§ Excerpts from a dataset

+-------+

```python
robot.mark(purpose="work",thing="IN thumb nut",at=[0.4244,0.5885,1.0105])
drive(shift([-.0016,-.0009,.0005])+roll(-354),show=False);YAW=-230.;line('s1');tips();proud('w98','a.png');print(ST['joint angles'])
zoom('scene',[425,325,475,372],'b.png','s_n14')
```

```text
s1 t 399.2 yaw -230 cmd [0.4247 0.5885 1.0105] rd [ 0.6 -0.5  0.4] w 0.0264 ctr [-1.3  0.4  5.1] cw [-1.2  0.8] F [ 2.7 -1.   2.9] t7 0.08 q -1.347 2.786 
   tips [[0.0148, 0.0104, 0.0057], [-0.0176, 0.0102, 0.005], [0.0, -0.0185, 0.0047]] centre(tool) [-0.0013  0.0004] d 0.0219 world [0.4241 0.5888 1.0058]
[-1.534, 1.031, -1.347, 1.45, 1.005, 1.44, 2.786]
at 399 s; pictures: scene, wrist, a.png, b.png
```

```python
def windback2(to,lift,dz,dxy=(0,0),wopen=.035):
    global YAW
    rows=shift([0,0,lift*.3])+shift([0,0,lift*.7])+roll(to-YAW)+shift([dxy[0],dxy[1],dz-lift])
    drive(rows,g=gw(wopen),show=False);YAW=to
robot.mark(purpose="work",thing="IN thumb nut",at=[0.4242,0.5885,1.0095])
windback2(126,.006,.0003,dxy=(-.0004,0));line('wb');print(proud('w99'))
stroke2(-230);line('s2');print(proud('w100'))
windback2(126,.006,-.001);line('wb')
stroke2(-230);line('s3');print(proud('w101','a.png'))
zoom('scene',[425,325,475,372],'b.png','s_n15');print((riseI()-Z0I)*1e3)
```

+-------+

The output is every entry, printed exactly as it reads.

```python
robot.mark(purpose="work",thing="IN thumb nut",at=[0.4244,0.5885,1.0105])
drive(shift([-.0016,-.0009,.0005])+roll(-354),show=False);YAW=-230.;line('s1');tips();proud('w98','a.png');print(ST['joint angles'])
zoom('scene',[425,325,475,372],'b.png','s_n14')
```

```text
s1 t 399.2 yaw -230 cmd [0.4247 0.5885 1.0105] rd [ 0.6 -0.5  0.4] w 0.0264 ctr [-1.3  0.4  5.1] cw [-1.2  0.8] F [ 2.7 -1.   2.9] t7 0.08 q -1.347 2.786 
   tips [[0.0148, 0.0104, 0.0057], [-0.0176, 0.0102, 0.005], [0.0, -0.0185, 0.0047]] centre(tool) [-0.0013  0.0004] d 0.0219 world [0.4241 0.5888 1.0058]
[-1.534, 1.031, -1.347, 1.45, 1.005, 1.44, 2.786]
at 399 s; pictures: scene, wrist, a.png, b.png
```

```python
def windback2(to,lift,dz,dxy=(0,0),wopen=.035):
    global YAW
    rows=shift([0,0,lift*.3])+shift([0,0,lift*.7])+roll(to-YAW)+shift([dxy[0],dxy[1],dz-lift])
    drive(rows,g=gw(wopen),show=False);YAW=to
robot.mark(purpose="work",thing="IN thumb nut",at=[0.4242,0.5885,1.0095])
windback2(126,.006,.0003,dxy=(-.0004,0));line('wb');print(proud('w99'))
stroke2(-230);line('s2');print(proud('w100'))
windback2(126,.006,-.001);line('wb')
stroke2(-230);line('s3');print(proud('w101','a.png'))
zoom('scene',[425,325,475,372],'b.png','s_n15');print((riseI()-Z0I)*1e3)
```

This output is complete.